An acquaintance of mine who is aware I am not a believer, keeps inviting me church functions like picnics & other social events. Several years ago I went to a christmas concert. I had nothing else to do that Saturday afternoon & I like music. Her pastor ended up sermonizing for at least 1/2 an hour of the 'concert'.
Since then I've declined most other invitations because these functions are much too "preachy" for me. Still she keeps persisting.
Finally, last weekend I lost my patience & asked her why she didn't take the hint & stop inviting me to these things.I wasn't interested in being preached to under the guise of entertainment.
She got into a snit & said I was "insulting" her closely held beliefs. I reminded her that she'd shown no respect for my beliefs over the years.

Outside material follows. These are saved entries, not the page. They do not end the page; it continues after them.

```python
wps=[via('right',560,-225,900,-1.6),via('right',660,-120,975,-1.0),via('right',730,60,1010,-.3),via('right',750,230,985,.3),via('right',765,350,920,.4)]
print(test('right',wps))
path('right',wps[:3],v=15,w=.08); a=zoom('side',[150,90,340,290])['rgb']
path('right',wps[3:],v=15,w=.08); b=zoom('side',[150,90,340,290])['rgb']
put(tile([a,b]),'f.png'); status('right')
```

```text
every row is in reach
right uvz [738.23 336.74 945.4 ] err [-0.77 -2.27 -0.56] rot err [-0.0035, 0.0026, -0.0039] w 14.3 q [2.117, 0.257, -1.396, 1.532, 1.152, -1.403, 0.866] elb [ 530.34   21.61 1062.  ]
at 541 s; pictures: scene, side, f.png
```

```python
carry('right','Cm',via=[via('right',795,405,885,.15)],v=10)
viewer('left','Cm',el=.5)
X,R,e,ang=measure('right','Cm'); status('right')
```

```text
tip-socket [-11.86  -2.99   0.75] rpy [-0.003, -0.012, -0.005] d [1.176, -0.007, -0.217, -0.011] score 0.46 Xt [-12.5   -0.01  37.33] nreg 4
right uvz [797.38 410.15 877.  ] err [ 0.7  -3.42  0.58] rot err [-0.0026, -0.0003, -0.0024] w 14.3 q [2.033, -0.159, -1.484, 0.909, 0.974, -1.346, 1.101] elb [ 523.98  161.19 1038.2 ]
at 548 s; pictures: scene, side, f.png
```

Could I have handled this in another, more diplomatic way?
S
You could have handled it in a more diplomatic way but I don’t see what you did wrong. I’ve often wondered why I have to be respectful to people’s religious beliefs but the religious don’t have to respect my (lack of) beliefs.
Yeah they spend all the time trying to cram their religious crap down your throat but when you tell them to leave you alone you've offended their beliefs what a bunch of hypocritical assholes
Diplomacy doesn't work in trying to reason with a person with a narrow, self-imposed,intolerant frame of reference. It can be neither appreciated nor understood by them.
I'm happy for you at least that you recognize or relate to them as an acquaintance and not a friend.
I'd say you were good.
However, I am perhaps them most outspoken atheist I know and, surrounded by theists, live alone with no expectations of every finding a suitable rational (not theist) woman to share my life with so my opinion is rather biased.
You must be quite young because the answer was to never even get to that point., Be proud of yourself and amplify that with respectful ways that they are out too lunch and you do not want to go
In our younger years we continue to care about hurting other;s feelings and that is a wonderful training ground for reality, We know we are good, as to even care, but the only reason they keep trying is that they do believe you are the one lacking and they can indeed save you.
You are the one knowing and you may serve them a wonderful experience by saying bye bye
religious freedom merely means that they get to pound you with theirs instead of vice versa.
Why to be "more diplomatic"...or diplomatic at all with a person who doesn't respect you? I would have told her NO the very first time and keep my distance from her 100%.
They will always attempt to blame you because deep down in their ignorance they know they are wrong....and blaming others is their defense
Not knowing the tone of voice or words used it’s not really possible to say if you could have handled it better but I admire your patience putting up with it for years.
I will also say your rejoinder about her not respecting your beliefs was spot on.
For
Some reason the religious expect to receive the respect that they do not offer
Perhaps you shouldn't have stewed so long that you lost your patience? I don't know. But I can pretty much guarantee you that your friend is confusing lack of interest with "insult", or, more exactly, personal attack, and that is HER problem, not yours. To most fundamentalists, anyone who doesn't share their enthusiasms constitute an irrational perception of an existential threat.
I think you should have been way more honest since the beginning. And not let it go that far. I guarantee you that she was taking you attending those events as her doing “god’s work”, trying to convince you.
But what happened, happened. And as you explained it, you did the right thing given the circumstances.
Good luck in the future.
There's always a 'more diplomatic way' but here you have someone who you've identified as 'an acquaintance' as opposed to a friend, who knows your belief system, but continues to ask you to join her, and when you reach your limit of having to decline, are accused of 'insulting' her belief system. It seems to me that most believers, of whom I was once a member, never once consider how 'insulting' that their repeated solicitations and even proselytizing very often is to the uninterested nonbeliever.
It is nice when people want to be in your company and share. I think I would have told her that I was not interested in attending anything with a religious theme and suggested something else.